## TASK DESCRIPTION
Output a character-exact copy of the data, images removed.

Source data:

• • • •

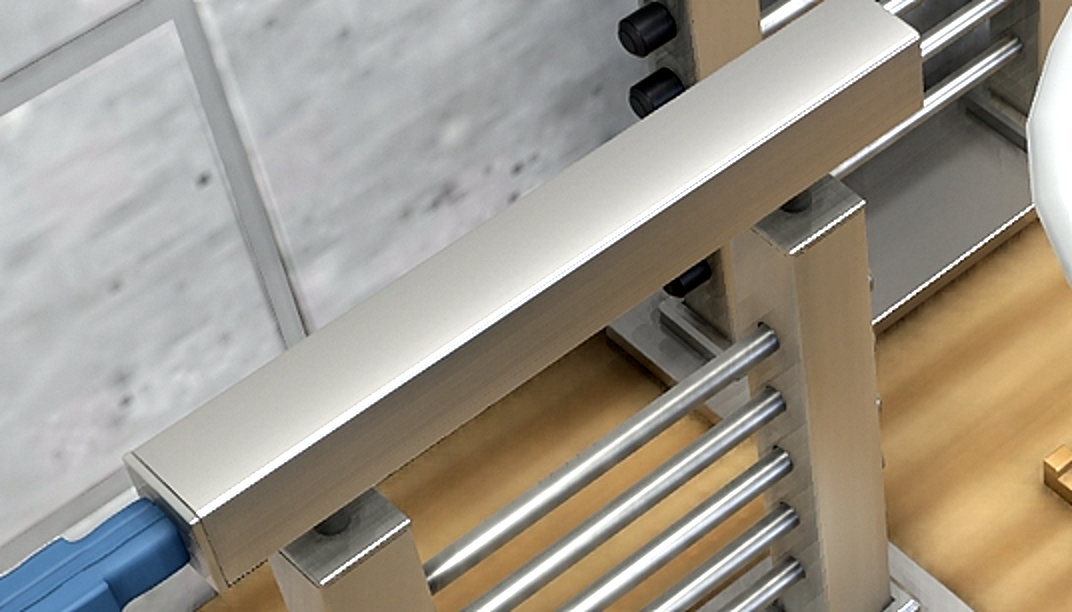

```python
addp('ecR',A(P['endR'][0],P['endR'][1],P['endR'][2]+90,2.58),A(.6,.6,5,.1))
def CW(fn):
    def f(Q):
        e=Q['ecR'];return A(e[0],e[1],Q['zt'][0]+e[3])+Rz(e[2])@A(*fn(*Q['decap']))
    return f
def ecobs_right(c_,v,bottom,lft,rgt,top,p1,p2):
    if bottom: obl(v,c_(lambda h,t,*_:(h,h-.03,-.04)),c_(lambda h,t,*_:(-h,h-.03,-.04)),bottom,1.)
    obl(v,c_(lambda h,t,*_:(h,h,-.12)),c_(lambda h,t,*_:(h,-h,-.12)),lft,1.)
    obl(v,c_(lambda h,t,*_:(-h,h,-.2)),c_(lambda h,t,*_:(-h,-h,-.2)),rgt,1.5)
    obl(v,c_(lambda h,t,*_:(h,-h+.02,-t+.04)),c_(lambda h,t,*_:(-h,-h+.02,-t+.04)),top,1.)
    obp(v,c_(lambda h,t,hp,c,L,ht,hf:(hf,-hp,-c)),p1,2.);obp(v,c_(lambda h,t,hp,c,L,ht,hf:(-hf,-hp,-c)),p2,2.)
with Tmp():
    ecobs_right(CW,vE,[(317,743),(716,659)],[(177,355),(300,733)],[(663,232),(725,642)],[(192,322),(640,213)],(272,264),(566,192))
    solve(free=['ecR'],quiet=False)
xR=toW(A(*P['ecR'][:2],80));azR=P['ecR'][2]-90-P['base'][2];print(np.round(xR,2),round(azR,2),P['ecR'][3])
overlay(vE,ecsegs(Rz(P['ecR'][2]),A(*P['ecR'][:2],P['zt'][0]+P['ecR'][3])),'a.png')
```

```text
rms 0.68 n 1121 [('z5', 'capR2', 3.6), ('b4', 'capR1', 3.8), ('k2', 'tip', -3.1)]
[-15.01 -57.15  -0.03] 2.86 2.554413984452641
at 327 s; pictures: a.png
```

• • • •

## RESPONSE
```python
addp('ecR',A(P['endR'][0],P['endR'][1],P['endR'][2]+90,2.58),A(.6,.6,5,.1))
def CW(fn):
    def f(Q):
        e=Q['ecR'];return A(e[0],e[1],Q['zt'][0]+e[3])+Rz(e[2])@A(*fn(*Q['decap']))
    return f
def ecobs_right(c_,v,bottom,lft,rgt,top,p1,p2):
    if bottom: obl(v,c_(lambda h,t,*_:(h,h-.03,-.04)),c_(lambda h,t,*_:(-h,h-.03,-.04)),bottom,1.)
    obl(v,c_(lambda h,t,*_:(h,h,-.12)),c_(lambda h,t,*_:(h,-h,-.12)),lft,1.)
    obl(v,c_(lambda h,t,*_:(-h,h,-.2)),c_(lambda h,t,*_:(-h,-h,-.2)),rgt,1.5)
    obl(v,c_(lambda h,t,*_:(h,-h+.02,-t+.04)),c_(lambda h,t,*_:(-h,-h+.02,-t+.04)),top,1.)
    obp(v,c_(lambda h,t,hp,c,L,ht,hf:(hf,-hp,-c)),p1,2.);obp(v,c_(lambda h,t,hp,c,L,ht,hf:(-hf,-hp,-c)),p2,2.)
with Tmp():
    ecobs_right(CW,vE,[(317,743),(716,659)],[(177,355),(300,733)],[(663,232),(725,642)],[(192,322),(640,213)],(272,264),(566,192))
    solve(free=['ecR'],quiet=False)
xR=toW(A(*P['ecR'][:2],80));azR=P['ecR'][2]-90-P['base'][2];print(np.round(xR,2),round(azR,2),P['ecR'][3])
overlay(vE,ecsegs(Rz(P['ecR'][2]),A(*P['ecR'][:2],P['zt'][0]+P['ecR'][3])),'a.png')
```

```text
rms 0.68 n 1121 [('z5', 'capR2', 3.6), ('b4', 'capR1', 3.8), ('k2', 'tip', -3.1)]
[-15.01 -57.15  -0.03] 2.86 2.554413984452641
at 327 s; pictures: a.png
```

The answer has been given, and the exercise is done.